The theory of a multitude of three-dimensional spaces—not to name the “crude space of six dimensions” (p. 416)—might be argued for, Russell suggests, by the aid of symbolic logic, but the argument would be too difficult and too technical to be embarked upon in this article (p. 415.) The extra-mental reality of sense-data, so far as he argues it at all, he bases on two distinctions: on the fact that ‘what I see,’ and ‘what I hear’ are to be distinguished from ‘seeing’ and ‘hearing’ (p. 404), and on the fact that ”colors and noises are not mental in the sense of having that … peculiarity which belongs to beliefs and wishes and volitions” (p. 405). But it is clear that the first of these arguments tells against solipsism only and that the second does not necessarily prove more than the fact that there is a difference between perceptual experience and other types of consciousness.

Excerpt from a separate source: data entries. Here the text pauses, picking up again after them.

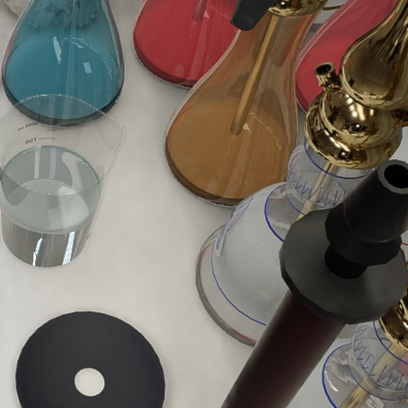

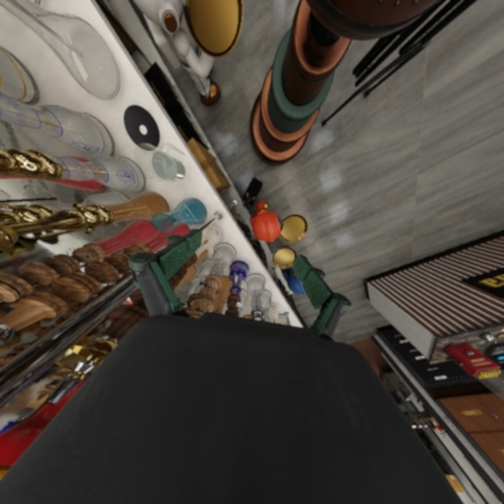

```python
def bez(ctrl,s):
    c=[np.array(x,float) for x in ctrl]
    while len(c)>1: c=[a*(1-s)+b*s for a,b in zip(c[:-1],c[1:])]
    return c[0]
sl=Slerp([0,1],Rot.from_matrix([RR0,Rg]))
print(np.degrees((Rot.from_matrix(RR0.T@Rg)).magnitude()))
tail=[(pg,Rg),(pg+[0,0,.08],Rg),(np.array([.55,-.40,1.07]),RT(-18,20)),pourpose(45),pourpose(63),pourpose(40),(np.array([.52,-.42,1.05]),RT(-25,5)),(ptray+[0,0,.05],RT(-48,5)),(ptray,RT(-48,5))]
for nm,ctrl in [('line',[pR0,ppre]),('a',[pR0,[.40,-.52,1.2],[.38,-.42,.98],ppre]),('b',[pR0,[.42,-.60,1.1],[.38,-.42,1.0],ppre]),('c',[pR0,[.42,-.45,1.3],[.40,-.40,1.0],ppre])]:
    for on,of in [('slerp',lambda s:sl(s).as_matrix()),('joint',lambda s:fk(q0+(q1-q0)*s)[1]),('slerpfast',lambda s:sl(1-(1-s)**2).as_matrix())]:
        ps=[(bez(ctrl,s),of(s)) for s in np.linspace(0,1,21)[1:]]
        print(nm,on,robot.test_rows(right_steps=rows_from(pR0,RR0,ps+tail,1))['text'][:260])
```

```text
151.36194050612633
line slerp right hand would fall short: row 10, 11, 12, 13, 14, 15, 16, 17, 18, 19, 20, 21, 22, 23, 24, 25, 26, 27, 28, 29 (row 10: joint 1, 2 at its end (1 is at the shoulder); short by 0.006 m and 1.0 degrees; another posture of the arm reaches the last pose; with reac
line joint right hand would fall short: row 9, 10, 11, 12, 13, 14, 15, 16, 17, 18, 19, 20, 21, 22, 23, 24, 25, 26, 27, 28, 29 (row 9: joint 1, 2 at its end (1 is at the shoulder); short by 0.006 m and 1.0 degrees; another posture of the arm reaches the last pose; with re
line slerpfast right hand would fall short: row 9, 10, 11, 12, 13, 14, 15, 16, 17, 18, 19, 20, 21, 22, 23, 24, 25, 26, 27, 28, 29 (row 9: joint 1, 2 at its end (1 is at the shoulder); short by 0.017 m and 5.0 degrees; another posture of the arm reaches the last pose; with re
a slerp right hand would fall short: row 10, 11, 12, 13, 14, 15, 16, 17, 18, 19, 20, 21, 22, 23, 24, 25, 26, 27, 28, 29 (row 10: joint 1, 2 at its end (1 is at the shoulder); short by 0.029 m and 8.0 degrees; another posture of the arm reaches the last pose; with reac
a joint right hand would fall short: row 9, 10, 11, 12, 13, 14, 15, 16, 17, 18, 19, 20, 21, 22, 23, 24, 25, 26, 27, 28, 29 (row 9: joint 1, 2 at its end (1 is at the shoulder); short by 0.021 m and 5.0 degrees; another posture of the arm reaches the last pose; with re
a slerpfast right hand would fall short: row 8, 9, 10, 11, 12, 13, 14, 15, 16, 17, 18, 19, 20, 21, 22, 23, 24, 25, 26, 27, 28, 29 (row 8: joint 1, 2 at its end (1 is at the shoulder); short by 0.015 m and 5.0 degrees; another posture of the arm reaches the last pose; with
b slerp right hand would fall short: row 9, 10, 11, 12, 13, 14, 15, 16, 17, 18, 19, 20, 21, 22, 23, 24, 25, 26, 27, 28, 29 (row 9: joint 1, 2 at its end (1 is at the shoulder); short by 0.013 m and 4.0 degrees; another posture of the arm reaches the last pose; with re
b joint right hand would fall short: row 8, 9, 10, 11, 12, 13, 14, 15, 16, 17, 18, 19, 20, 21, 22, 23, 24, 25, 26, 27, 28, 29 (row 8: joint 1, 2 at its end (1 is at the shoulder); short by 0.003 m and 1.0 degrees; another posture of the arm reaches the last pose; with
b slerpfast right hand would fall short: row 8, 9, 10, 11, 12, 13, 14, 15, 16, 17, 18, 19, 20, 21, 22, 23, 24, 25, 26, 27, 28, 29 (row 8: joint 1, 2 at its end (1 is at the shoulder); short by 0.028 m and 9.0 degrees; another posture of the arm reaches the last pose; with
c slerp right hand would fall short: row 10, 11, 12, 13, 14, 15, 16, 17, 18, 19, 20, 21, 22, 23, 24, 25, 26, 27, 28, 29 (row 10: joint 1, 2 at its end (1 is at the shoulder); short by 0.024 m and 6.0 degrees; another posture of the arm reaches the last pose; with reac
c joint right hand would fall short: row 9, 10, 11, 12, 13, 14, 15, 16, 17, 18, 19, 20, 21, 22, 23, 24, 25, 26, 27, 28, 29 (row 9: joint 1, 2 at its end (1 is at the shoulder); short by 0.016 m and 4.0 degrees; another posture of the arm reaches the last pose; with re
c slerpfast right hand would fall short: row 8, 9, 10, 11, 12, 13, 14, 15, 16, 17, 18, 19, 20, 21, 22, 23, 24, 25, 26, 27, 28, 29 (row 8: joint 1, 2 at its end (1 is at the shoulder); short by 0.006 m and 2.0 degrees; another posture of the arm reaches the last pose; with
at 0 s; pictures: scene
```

Accordingly, the reader comes with great surprise upon the concluding sentences in which Mr. Russell, while disclaiming the conviction that his theory “is certainly true,” adds that it “may be true” and that this is “more than can be said for any other theory” (p. 417), except that of Leibniz which he regards as “closely analogous” to his own. The idealist, as the earlier paragraphs of this discussion have indicated, concurs in Russell’s criticism of other realistic systems and may well agree that, given Russell’s constant, unjustified assumption of existent extra-mental reality, his account of it “may be true.” But the idealistic reader will also insist that Mr. Russell’s consideration of the non-realistic position is, in an extreme degree, superficial; that he has not so muchas touched upon the fundamental argument against the existence of non-mental realities and that he has argued against only the solipsistic form of idealism.
Mary Whiton Calkins.
Wellesley College.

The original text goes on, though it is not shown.